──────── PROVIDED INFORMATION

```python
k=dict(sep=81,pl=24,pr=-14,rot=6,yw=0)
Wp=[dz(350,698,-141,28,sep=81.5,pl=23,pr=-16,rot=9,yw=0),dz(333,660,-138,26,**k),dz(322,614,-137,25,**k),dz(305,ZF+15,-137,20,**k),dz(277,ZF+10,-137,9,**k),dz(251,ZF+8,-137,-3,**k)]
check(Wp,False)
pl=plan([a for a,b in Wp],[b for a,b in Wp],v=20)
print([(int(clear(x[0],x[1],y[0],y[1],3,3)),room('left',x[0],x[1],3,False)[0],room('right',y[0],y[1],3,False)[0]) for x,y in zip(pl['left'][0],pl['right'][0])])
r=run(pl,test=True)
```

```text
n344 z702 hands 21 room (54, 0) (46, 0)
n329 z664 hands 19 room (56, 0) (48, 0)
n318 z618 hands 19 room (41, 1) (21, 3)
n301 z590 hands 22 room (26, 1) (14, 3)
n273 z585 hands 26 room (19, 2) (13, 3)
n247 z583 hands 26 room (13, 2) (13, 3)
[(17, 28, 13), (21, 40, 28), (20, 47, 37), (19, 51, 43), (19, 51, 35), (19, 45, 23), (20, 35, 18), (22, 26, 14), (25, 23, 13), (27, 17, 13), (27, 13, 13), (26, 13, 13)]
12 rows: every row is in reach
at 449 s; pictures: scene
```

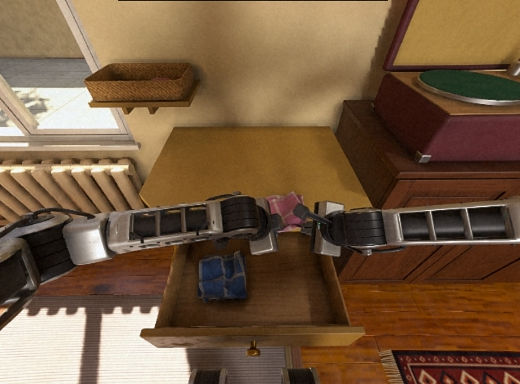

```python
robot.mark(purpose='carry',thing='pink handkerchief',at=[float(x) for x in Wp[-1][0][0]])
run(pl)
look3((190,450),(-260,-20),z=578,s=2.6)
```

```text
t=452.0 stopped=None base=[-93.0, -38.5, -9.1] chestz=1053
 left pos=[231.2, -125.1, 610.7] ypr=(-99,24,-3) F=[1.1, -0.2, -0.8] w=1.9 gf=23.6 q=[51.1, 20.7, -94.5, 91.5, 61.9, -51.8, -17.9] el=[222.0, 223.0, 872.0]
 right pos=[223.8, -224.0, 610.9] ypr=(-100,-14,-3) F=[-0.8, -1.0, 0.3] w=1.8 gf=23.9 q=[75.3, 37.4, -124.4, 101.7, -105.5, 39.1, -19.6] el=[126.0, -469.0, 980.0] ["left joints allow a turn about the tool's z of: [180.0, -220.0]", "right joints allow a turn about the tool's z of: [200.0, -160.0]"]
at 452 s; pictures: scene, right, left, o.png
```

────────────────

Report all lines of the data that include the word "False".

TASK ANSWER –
check(Wp,False)
print([(int(clear(x[0],x[1],y[0],y[1],3,3)),room('left',x[0],x[1],3,False)[0],room('right',y[0],y[1],3,False)[0]) for x,y in zip(pl['left'][0],pl['right'][0])])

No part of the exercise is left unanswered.